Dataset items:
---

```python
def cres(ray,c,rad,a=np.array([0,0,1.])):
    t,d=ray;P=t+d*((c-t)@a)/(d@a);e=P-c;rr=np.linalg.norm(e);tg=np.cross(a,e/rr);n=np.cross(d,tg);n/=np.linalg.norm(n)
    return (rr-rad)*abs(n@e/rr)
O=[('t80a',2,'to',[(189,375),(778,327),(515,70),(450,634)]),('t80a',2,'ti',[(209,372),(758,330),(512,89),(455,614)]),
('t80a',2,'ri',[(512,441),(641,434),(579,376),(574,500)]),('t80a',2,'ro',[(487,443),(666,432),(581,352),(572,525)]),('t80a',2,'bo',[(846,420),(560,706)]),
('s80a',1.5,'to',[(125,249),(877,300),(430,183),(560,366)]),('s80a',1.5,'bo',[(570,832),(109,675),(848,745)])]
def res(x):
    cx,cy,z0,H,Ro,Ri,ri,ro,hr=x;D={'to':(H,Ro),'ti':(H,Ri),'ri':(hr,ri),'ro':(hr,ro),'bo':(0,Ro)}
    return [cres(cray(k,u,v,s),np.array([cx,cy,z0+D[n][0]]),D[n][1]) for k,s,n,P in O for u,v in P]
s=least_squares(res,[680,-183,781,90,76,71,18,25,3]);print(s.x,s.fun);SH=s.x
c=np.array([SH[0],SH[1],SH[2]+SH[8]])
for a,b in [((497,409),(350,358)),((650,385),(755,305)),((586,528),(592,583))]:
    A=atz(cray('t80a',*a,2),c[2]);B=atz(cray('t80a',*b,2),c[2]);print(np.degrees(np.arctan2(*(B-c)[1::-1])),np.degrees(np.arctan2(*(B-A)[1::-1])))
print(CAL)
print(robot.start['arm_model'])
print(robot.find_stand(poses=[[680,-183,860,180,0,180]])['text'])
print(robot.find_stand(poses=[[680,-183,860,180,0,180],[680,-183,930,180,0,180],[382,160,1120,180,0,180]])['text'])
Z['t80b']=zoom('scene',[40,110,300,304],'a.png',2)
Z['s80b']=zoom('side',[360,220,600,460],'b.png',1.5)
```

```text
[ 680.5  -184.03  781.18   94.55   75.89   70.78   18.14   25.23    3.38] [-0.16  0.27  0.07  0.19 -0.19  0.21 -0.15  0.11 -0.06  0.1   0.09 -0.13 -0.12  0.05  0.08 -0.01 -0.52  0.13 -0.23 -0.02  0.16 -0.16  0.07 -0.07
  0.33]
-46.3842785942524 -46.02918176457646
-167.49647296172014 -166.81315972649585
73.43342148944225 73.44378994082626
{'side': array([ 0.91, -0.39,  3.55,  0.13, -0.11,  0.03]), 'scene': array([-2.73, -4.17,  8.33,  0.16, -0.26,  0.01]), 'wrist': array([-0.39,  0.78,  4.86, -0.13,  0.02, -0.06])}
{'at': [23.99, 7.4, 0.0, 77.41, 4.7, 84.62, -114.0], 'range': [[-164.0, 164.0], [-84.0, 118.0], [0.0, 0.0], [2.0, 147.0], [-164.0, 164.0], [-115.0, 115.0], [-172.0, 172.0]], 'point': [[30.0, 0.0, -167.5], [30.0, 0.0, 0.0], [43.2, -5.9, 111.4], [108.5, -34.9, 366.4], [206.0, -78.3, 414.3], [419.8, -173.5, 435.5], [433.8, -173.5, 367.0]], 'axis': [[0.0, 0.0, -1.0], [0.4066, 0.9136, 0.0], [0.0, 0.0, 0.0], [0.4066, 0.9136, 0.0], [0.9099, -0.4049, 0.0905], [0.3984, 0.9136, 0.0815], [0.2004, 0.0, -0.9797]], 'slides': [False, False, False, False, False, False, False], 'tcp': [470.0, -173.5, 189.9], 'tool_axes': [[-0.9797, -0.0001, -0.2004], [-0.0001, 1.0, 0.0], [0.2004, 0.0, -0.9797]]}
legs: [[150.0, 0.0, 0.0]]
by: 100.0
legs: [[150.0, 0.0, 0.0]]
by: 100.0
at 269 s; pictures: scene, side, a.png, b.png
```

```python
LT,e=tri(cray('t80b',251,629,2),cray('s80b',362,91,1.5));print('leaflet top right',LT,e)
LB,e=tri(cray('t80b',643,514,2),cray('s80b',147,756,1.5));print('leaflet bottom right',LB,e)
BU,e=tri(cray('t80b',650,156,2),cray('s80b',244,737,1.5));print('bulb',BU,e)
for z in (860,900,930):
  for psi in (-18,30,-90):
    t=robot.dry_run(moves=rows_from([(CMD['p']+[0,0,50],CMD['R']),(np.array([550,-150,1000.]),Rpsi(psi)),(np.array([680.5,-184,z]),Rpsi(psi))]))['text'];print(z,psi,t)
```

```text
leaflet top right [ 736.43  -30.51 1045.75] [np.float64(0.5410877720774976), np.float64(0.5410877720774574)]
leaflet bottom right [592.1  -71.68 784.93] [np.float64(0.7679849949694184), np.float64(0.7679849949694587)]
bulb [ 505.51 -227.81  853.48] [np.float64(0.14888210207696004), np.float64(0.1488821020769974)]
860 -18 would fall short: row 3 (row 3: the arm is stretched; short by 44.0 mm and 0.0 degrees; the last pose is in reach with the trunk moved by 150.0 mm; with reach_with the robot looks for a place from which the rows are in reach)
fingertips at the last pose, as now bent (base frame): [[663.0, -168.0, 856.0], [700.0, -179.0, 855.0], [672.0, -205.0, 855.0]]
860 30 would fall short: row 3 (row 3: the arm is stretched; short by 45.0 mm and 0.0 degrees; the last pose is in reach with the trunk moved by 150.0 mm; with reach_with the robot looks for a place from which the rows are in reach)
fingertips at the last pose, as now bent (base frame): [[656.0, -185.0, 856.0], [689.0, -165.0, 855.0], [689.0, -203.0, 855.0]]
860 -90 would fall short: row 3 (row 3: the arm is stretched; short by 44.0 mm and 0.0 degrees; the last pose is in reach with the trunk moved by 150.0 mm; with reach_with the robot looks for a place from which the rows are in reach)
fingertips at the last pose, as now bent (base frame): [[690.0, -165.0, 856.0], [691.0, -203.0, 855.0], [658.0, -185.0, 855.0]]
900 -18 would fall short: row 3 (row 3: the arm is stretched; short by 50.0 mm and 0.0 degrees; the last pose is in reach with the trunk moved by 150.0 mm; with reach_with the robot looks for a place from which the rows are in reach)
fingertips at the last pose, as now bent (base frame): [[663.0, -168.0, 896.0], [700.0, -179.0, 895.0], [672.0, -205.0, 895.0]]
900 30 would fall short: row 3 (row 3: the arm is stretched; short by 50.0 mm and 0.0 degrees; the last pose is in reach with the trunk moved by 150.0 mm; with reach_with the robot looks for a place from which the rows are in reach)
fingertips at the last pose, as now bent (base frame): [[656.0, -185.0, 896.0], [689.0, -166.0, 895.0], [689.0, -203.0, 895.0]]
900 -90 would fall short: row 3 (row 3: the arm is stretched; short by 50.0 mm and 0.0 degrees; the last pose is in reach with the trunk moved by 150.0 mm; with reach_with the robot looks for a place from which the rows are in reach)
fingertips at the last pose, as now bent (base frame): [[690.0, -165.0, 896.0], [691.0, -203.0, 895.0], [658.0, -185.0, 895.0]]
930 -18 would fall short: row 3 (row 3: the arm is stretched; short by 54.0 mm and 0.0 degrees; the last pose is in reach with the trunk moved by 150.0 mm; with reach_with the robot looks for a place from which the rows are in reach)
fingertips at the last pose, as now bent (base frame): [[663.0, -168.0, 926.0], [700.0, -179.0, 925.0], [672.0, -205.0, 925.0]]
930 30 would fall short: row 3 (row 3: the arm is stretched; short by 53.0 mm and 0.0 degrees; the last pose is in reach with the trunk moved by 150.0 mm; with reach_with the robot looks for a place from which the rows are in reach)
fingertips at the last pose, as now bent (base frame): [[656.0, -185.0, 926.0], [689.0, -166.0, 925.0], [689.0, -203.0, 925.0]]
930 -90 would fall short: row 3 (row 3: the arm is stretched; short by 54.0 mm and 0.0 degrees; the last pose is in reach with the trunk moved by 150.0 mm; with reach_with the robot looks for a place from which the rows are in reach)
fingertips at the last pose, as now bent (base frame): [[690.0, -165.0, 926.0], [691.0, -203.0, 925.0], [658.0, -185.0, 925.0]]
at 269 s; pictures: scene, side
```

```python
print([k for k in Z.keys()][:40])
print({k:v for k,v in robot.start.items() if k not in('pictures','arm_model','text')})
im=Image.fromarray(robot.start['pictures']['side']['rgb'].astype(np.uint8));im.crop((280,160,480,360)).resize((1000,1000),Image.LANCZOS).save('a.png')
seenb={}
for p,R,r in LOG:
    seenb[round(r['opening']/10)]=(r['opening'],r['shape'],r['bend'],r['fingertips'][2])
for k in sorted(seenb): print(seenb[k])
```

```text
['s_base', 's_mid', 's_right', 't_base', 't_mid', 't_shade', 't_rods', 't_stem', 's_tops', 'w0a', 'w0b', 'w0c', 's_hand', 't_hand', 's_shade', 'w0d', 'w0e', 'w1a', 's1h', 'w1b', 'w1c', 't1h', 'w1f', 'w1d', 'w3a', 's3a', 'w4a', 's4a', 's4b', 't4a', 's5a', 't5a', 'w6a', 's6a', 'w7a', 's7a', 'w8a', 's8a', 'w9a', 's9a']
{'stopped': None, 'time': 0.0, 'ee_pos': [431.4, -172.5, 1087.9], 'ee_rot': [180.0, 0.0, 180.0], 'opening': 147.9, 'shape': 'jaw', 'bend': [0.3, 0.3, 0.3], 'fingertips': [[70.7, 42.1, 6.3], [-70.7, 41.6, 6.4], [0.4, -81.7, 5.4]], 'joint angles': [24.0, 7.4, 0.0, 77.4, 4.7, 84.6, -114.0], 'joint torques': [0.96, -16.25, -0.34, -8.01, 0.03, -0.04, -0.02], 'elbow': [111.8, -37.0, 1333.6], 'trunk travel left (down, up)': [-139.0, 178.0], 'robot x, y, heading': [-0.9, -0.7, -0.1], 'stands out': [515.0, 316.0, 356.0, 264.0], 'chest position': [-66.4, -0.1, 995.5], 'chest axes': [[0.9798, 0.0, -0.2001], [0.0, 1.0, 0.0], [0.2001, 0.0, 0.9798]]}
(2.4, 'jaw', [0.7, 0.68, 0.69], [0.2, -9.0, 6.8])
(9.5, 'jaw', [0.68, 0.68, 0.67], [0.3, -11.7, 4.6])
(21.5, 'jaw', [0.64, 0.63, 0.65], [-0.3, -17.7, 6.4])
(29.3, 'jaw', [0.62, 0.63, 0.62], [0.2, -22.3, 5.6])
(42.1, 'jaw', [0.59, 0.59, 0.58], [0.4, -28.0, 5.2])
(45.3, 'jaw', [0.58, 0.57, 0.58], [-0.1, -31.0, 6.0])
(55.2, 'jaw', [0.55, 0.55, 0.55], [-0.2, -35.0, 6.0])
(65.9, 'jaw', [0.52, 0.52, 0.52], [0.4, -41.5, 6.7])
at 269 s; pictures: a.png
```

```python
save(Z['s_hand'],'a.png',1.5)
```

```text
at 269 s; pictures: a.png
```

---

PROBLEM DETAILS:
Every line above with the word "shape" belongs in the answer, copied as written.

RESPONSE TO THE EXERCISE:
    seenb[round(r['opening']/10)]=(r['opening'],r['shape'],r['bend'],r['fingertips'][2])
{'stopped': None, 'time': 0.0, 'ee_pos': [431.4, -172.5, 1087.9], 'ee_rot': [180.0, 0.0, 180.0], 'opening': 147.9, 'shape': 'jaw', 'bend': [0.3, 0.3, 0.3], 'fingertips': [[70.7, 42.1, 6.3], [-70.7, 41.6, 6.4], [0.4, -81.7, 5.4]], 'joint angles': [24.0, 7.4, 0.0, 77.4, 4.7, 84.6, -114.0], 'joint torques': [0.96, -16.25, -0.34, -8.01, 0.03, -0.04, -0.02], 'elbow': [111.8, -37.0, 1333.6], 'trunk travel left (down, up)': [-139.0, 178.0], 'robot x, y, heading': [-0.9, -0.7, -0.1], 'stands out': [515.0, 316.0, 356.0, 264.0], 'chest position': [-66.4, -0.1, 995.5], 'chest axes': [[0.9798, 0.0, -0.2001], [0.0, 1.0, 0.0], [0.2001, 0.0, 0.9798]]}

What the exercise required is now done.